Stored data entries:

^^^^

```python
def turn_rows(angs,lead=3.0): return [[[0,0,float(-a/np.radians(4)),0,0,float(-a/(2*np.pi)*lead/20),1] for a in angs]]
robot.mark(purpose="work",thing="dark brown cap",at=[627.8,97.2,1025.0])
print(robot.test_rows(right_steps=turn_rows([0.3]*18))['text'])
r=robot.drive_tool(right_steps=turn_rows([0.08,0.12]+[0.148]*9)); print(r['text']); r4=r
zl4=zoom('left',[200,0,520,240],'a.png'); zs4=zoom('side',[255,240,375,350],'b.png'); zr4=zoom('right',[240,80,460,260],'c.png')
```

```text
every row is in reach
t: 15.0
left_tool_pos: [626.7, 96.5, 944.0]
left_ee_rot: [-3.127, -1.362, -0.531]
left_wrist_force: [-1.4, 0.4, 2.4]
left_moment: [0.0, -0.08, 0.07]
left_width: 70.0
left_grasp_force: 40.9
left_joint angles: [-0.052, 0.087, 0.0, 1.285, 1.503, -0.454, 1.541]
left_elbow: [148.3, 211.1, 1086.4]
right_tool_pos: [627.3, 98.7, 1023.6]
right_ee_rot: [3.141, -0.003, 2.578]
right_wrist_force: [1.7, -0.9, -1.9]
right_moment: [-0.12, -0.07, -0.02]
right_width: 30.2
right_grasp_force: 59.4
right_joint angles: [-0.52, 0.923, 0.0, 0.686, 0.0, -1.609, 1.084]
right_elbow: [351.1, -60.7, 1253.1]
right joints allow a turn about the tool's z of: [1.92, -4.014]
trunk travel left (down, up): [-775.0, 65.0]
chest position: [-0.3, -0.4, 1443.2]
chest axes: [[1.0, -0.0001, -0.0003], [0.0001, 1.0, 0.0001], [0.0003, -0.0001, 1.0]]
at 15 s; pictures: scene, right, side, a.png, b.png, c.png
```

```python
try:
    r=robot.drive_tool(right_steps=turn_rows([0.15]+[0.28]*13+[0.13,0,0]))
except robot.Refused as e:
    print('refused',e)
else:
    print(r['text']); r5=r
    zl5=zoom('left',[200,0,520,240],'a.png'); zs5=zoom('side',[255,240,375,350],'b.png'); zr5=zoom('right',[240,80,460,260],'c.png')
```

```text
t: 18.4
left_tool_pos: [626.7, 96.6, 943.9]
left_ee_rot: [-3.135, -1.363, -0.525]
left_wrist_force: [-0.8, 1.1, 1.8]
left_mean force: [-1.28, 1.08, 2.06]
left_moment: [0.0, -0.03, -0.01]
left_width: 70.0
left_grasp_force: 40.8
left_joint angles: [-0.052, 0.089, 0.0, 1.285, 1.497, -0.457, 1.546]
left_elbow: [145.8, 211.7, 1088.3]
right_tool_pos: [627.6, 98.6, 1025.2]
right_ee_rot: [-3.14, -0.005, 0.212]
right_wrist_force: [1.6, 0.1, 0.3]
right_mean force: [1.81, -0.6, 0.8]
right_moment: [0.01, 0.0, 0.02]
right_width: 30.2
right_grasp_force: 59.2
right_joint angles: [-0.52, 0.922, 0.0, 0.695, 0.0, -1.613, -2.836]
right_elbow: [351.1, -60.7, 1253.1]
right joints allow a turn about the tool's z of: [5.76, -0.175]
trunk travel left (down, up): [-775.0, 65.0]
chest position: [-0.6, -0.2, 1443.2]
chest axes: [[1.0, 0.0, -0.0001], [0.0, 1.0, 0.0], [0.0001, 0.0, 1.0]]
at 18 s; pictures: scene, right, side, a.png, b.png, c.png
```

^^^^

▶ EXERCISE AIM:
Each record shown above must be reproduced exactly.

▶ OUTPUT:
```python
def turn_rows(angs,lead=3.0): return [[[0,0,float(-a/np.radians(4)),0,0,float(-a/(2*np.pi)*lead/20),1] for a in angs]]
robot.mark(purpose="work",thing="dark brown cap",at=[627.8,97.2,1025.0])
print(robot.test_rows(right_steps=turn_rows([0.3]*18))['text'])
r=robot.drive_tool(right_steps=turn_rows([0.08,0.12]+[0.148]*9)); print(r['text']); r4=r
zl4=zoom('left',[200,0,520,240],'a.png'); zs4=zoom('side',[255,240,375,350],'b.png'); zr4=zoom('right',[240,80,460,260],'c.png')
```

```text
every row is in reach
t: 15.0
left_tool_pos: [626.7, 96.5, 944.0]
left_ee_rot: [-3.127, -1.362, -0.531]
left_wrist_force: [-1.4, 0.4, 2.4]
left_moment: [0.0, -0.08, 0.07]
left_width: 70.0
left_grasp_force: 40.9
left_joint angles: [-0.052, 0.087, 0.0, 1.285, 1.503, -0.454, 1.541]
left_elbow: [148.3, 211.1, 1086.4]
right_tool_pos: [627.3, 98.7, 1023.6]
right_ee_rot: [3.141, -0.003, 2.578]
right_wrist_force: [1.7, -0.9, -1.9]
right_moment: [-0.12, -0.07, -0.02]
right_width: 30.2
right_grasp_force: 59.4
right_joint angles: [-0.52, 0.923, 0.0, 0.686, 0.0, -1.609, 1.084]
right_elbow: [351.1, -60.7, 1253.1]
right joints allow a turn about the tool's z of: [1.92, -4.014]
trunk travel left (down, up): [-775.0, 65.0]
chest position: [-0.3, -0.4, 1443.2]
chest axes: [[1.0, -0.0001, -0.0003], [0.0001, 1.0, 0.0001], [0.0003, -0.0001, 1.0]]
at 15 s; pictures: scene, right, side, a.png, b.png, c.png
```

```python
try:
    r=robot.drive_tool(right_steps=turn_rows([0.15]+[0.28]*13+[0.13,0,0]))
except robot.Refused as e:
    print('refused',e)
else:
    print(r['text']); r5=r
    zl5=zoom('left',[200,0,520,240],'a.png'); zs5=zoom('side',[255,240,375,350],'b.png'); zr5=zoom('right',[240,80,460,260],'c.png')
```

```text
t: 18.4
left_tool_pos: [626.7, 96.6, 943.9]
left_ee_rot: [-3.135, -1.363, -0.525]
left_wrist_force: [-0.8, 1.1, 1.8]
left_mean force: [-1.28, 1.08, 2.06]
left_moment: [0.0, -0.03, -0.01]
left_width: 70.0
left_grasp_force: 40.8
left_joint angles: [-0.052, 0.089, 0.0, 1.285, 1.497, -0.457, 1.546]
left_elbow: [145.8, 211.7, 1088.3]
right_tool_pos: [627.6, 98.6, 1025.2]
right_ee_rot: [-3.14, -0.005, 0.212]
right_wrist_force: [1.6, 0.1, 0.3]
right_mean force: [1.81, -0.6, 0.8]
right_moment: [0.01, 0.0, 0.02]
right_width: 30.2
right_grasp_force: 59.2
right_joint angles: [-0.52, 0.922, 0.0, 0.695, 0.0, -1.613, -2.836]
right_elbow: [351.1, -60.7, 1253.1]
right joints allow a turn about the tool's z of: [5.76, -0.175]
trunk travel left (down, up): [-775.0, 65.0]
chest position: [-0.6, -0.2, 1443.2]
chest axes: [[1.0, 0.0, -0.0001], [0.0, 1.0, 0.0], [0.0001, 0.0, 1.0]]
at 18 s; pictures: scene, right, side, a.png, b.png, c.png
```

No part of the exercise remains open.